Na sua leitura da iconografia tradicional, Joana Rêgo substituiu as figuras das diferentes classes sociais por corações (cordis) guardados sob o manto da compaixão (miserere) de Nossa Senhora.

Mário Bismarck recorreu igualmente aos clássicos – à Virgem da Misericórdia de Andrea Mantegna, um pintor do Renascimento italiano da viragem dos séculos XV-XVI. Foi o único a representar a Senhora sentada, e com o Menino. E decidiu fundir o manto com o fundo da própria tela. “Interessou-me descascar a pintura, torná-la gasta pelo tempo, uma imagem pictórica arruinada”, explica o artista, que dispensou também a figuração das personagens secundárias. Nossa Senhora é Mater omnium (“Mãe de todos”, pode ler-se na legenda da imagem), “e isso desculpa a ausência das figuras”, justifica Bismarck.

Foi ainda à tradição da pintura italiana que Albuquerque Mendes recorreu para representar o rosto da Senhora com a inevitável auréola. Mas substituiu os anjos por lírios sobre um céu azul. “São os lírios do meu jardim, e o azul do céu foi influenciado pela minha estadia em Marrocos, onde estive a trabalhar a convite da Bienal de Casablanca”, explica o pintor. O resultado da sua Nossa Senhora da Misericórdia é, no entanto, bem diferente da sua ideia inicial, que apontava para “homenagear Fernando Lanhas, através de um quadro de teor abstracto e nada figurativo”.

Albuquerque Mendes acabou por adequar o seu trabalho à encomenda. “Mas inventei figuras simbólicas, como as cabeças e as manchas negras que se organizam, como um puzzle, debaixo do manto.”

Um manto onde, com alguma ironia, Alberto Péssimo colocou as figuras representando as várias artes, previsivelmente numa referência à falta do apoio que os artistas reclamam para o seu trabalho.

Do conjunto dos 17 pintores, Acácio de Carvalho é o único que contornou a figuração antropomórfica da Nossa Senhora da Misericórdia, simbolizando-a, no entanto, através do manto e da coroa.

Artistas são essenciais

“Infelizmente, é bem actual este tema da misericórdia”, nota João Fernandes. E lembra: “A palavra resulta das palavras latinas miseris, cor e dare, que, juntas, significam ‘dar o coração àqueles que são vítimas da miséria’. Uma bela ideia nestes tempos em que a pobreza aumenta, não só no mundo, como no nosso país.” E o subdirector do Rainha Sofia conclui: “Que possa a arte continuar a dar expressão à dignidade e aos direitos dos desvalidos será talvez o melhor que a tradição artística de representação da misericórdia pode ambicionar.”

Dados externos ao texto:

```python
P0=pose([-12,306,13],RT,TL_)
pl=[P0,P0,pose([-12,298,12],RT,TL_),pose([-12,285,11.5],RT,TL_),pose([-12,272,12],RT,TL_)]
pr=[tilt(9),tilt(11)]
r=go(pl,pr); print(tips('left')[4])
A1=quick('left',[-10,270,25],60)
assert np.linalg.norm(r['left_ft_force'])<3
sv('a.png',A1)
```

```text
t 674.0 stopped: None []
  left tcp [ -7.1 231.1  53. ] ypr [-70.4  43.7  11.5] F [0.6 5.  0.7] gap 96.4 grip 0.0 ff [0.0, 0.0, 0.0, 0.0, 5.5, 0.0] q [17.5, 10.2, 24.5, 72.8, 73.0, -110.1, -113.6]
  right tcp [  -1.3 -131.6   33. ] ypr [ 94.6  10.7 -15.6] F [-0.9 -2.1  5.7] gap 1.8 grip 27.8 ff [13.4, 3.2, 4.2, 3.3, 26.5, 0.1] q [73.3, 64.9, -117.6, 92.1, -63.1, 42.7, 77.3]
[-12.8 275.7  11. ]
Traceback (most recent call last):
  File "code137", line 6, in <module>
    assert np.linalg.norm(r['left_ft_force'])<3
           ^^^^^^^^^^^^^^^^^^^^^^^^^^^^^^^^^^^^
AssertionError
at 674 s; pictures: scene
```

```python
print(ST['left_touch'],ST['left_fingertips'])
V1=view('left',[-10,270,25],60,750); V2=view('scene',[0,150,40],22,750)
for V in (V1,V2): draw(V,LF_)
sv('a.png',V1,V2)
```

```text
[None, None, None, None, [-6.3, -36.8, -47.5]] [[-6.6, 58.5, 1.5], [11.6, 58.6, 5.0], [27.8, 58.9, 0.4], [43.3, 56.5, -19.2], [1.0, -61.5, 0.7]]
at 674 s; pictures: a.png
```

José Tolentino Mendonça defende que os artistas continuam a “ser essenciais para dizer Deus”. “Os artistas, crentes ou não, têm como matéria do seu trabalho o espiritual. Hoje a Igreja redescobre que precisa dos artistas para que as representações de Deus não fiquem sequestradas pela racionalidade, mas possam tocar aquele reservatório de mistério e de sensibilidade que é o coração do homem.” É por esta razão que o poeta autor de A Papoila e o Monge considera que “é de saudar esta iniciativa em torno à figura de Nossa Senhora da Misericórdia”.